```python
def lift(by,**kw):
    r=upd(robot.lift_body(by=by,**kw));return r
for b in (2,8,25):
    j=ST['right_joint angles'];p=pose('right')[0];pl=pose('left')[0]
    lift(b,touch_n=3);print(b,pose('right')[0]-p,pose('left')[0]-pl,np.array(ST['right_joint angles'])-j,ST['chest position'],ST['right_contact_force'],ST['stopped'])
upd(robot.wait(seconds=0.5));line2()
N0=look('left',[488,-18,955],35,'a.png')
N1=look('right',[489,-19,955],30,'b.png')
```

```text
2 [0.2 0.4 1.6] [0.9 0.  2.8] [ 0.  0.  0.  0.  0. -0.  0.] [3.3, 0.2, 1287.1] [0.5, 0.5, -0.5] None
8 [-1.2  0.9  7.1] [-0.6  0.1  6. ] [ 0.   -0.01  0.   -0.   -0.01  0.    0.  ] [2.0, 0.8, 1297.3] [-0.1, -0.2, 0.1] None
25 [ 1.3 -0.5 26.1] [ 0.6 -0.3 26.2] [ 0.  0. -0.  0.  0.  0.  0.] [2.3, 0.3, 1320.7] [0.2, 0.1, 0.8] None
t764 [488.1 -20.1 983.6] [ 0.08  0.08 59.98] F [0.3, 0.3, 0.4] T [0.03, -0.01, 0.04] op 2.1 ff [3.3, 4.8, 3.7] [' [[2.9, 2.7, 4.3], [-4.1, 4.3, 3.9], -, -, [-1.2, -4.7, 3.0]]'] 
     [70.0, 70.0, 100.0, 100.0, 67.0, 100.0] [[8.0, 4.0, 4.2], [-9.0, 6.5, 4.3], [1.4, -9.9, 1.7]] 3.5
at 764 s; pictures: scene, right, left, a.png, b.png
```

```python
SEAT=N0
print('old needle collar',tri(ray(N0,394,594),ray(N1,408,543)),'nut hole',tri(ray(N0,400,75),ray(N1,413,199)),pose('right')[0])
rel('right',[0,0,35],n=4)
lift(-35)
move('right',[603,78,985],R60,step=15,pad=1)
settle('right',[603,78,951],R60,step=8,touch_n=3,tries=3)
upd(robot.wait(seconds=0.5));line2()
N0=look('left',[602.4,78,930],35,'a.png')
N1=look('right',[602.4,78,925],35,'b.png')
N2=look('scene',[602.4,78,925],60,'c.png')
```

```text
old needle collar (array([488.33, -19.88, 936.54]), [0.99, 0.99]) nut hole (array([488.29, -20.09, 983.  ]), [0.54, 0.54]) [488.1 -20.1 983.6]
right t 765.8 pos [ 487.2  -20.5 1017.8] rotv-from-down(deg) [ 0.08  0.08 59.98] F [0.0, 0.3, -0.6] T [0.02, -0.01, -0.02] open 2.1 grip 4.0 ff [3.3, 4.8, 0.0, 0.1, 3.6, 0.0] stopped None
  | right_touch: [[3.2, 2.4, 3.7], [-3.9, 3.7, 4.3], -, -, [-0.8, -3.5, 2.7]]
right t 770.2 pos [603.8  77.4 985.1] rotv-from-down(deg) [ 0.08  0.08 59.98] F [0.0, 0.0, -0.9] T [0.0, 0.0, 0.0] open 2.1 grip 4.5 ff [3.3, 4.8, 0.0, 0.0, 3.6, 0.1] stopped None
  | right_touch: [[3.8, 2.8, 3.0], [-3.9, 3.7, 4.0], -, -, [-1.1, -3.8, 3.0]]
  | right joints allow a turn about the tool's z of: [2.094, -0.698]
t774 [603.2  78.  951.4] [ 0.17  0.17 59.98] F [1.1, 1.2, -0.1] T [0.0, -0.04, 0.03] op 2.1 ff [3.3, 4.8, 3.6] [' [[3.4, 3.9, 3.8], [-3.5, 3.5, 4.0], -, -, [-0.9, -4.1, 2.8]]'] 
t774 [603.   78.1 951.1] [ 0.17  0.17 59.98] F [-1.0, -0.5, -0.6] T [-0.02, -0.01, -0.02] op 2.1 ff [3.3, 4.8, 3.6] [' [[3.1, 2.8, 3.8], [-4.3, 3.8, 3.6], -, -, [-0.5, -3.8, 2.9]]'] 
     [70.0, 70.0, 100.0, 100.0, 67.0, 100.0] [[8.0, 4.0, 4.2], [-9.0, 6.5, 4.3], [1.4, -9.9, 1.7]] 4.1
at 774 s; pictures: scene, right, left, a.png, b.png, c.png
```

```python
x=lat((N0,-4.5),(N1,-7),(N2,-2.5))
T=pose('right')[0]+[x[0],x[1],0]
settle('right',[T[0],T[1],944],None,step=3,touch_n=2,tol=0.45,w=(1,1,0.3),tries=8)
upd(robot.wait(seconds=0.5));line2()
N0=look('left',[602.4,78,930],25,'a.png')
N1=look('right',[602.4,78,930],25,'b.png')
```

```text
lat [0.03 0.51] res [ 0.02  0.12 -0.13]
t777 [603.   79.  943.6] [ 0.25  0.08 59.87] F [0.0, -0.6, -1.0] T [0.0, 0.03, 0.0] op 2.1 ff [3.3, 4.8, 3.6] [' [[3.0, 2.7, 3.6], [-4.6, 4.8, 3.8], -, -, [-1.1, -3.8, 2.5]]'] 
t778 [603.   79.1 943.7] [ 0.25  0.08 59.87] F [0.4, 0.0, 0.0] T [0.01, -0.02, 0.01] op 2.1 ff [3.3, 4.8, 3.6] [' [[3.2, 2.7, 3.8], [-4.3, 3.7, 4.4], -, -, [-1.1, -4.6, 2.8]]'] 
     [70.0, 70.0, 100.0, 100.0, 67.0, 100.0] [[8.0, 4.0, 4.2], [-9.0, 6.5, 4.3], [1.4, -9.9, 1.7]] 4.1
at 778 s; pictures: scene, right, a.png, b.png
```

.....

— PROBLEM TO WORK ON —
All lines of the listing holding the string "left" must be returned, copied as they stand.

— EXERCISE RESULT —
    j=ST['right_joint angles'];p=pose('right')[0];pl=pose('left')[0]
    lift(b,touch_n=3);print(b,pose('right')[0]-p,pose('left')[0]-pl,np.array(ST['right_joint angles'])-j,ST['chest position'],ST['right_contact_force'],ST['stopped'])
N0=look('left',[488,-18,955],35,'a.png')
at 764 s; pictures: scene, right, left, a.png, b.png
N0=look('left',[602.4,78,930],35,'a.png')
at 774 s; pictures: scene, right, left, a.png, b.png, c.png
N0=look('left',[602.4,78,930],25,'a.png')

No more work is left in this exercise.